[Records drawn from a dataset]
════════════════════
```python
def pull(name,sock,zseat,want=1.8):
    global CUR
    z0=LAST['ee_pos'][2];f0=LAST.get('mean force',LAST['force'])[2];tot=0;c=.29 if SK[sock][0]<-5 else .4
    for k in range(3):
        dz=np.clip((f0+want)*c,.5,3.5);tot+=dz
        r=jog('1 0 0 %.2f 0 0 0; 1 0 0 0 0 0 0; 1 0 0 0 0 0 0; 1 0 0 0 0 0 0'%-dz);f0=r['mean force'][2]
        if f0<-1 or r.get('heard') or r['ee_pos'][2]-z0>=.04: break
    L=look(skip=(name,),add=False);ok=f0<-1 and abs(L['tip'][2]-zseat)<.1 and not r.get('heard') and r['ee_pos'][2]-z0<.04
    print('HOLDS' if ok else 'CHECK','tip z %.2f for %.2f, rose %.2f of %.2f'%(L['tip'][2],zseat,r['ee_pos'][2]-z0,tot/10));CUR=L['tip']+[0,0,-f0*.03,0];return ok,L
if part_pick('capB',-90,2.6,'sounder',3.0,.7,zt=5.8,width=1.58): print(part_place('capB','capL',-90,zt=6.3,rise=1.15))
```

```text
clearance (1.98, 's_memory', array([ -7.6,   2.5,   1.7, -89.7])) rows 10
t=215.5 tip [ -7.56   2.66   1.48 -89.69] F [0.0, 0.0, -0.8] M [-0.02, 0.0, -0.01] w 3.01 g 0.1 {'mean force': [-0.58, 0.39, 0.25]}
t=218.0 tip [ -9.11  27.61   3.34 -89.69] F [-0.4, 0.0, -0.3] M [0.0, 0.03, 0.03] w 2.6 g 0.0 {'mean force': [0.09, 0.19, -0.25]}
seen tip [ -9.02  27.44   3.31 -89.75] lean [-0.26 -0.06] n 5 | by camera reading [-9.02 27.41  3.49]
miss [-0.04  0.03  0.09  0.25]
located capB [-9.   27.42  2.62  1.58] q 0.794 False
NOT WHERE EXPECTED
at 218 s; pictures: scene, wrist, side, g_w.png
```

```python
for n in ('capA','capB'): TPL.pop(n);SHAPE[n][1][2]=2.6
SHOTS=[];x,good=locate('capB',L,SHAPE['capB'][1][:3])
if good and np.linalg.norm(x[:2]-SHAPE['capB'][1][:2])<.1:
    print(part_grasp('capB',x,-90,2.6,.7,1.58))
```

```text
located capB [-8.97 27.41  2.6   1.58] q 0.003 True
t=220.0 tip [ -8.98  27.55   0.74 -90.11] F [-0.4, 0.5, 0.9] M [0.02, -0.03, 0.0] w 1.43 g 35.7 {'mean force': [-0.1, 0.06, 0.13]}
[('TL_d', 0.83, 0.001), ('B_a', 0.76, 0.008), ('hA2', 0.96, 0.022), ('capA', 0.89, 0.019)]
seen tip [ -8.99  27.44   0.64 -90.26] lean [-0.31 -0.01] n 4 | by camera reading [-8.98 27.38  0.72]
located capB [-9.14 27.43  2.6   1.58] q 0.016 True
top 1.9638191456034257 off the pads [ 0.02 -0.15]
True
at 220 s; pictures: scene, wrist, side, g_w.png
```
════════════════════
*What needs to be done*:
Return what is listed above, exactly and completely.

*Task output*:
```python
def pull(name,sock,zseat,want=1.8):
    global CUR
    z0=LAST['ee_pos'][2];f0=LAST.get('mean force',LAST['force'])[2];tot=0;c=.29 if SK[sock][0]<-5 else .4
    for k in range(3):
        dz=np.clip((f0+want)*c,.5,3.5);tot+=dz
        r=jog('1 0 0 %.2f 0 0 0; 1 0 0 0 0 0 0; 1 0 0 0 0 0 0; 1 0 0 0 0 0 0'%-dz);f0=r['mean force'][2]
        if f0<-1 or r.get('heard') or r['ee_pos'][2]-z0>=.04: break
    L=look(skip=(name,),add=False);ok=f0<-1 and abs(L['tip'][2]-zseat)<.1 and not r.get('heard') and r['ee_pos'][2]-z0<.04
    print('HOLDS' if ok else 'CHECK','tip z %.2f for %.2f, rose %.2f of %.2f'%(L['tip'][2],zseat,r['ee_pos'][2]-z0,tot/10));CUR=L['tip']+[0,0,-f0*.03,0];return ok,L
if part_pick('capB',-90,2.6,'sounder',3.0,.7,zt=5.8,width=1.58): print(part_place('capB','capL',-90,zt=6.3,rise=1.15))
```

```text
clearance (1.98, 's_memory', array([ -7.6,   2.5,   1.7, -89.7])) rows 10
t=215.5 tip [ -7.56   2.66   1.48 -89.69] F [0.0, 0.0, -0.8] M [-0.02, 0.0, -0.01] w 3.01 g 0.1 {'mean force': [-0.58, 0.39, 0.25]}
t=218.0 tip [ -9.11  27.61   3.34 -89.69] F [-0.4, 0.0, -0.3] M [0.0, 0.03, 0.03] w 2.6 g 0.0 {'mean force': [0.09, 0.19, -0.25]}
seen tip [ -9.02  27.44   3.31 -89.75] lean [-0.26 -0.06] n 5 | by camera reading [-9.02 27.41  3.49]
miss [-0.04  0.03  0.09  0.25]
located capB [-9.   27.42  2.62  1.58] q 0.794 False
NOT WHERE EXPECTED
at 218 s; pictures: scene, wrist, side, g_w.png
```

```python
for n in ('capA','capB'): TPL.pop(n);SHAPE[n][1][2]=2.6
SHOTS=[];x,good=locate('capB',L,SHAPE['capB'][1][:3])
if good and np.linalg.norm(x[:2]-SHAPE['capB'][1][:2])<.1:
    print(part_grasp('capB',x,-90,2.6,.7,1.58))
```

```text
located capB [-8.97 27.41  2.6   1.58] q 0.003 True
t=220.0 tip [ -8.98  27.55   0.74 -90.11] F [-0.4, 0.5, 0.9] M [0.02, -0.03, 0.0] w 1.43 g 35.7 {'mean force': [-0.1, 0.06, 0.13]}
[('TL_d', 0.83, 0.001), ('B_a', 0.76, 0.008), ('hA2', 0.96, 0.022), ('capA', 0.89, 0.019)]
seen tip [ -8.99  27.44   0.64 -90.26] lean [-0.31 -0.01] n 4 | by camera reading [-8.98 27.38  0.72]
located capB [-9.14 27.43  2.6   1.58] q 0.016 True
top 1.9638191456034257 off the pads [ 0.02 -0.15]
True
at 220 s; pictures: scene, wrist, side, g_w.png
```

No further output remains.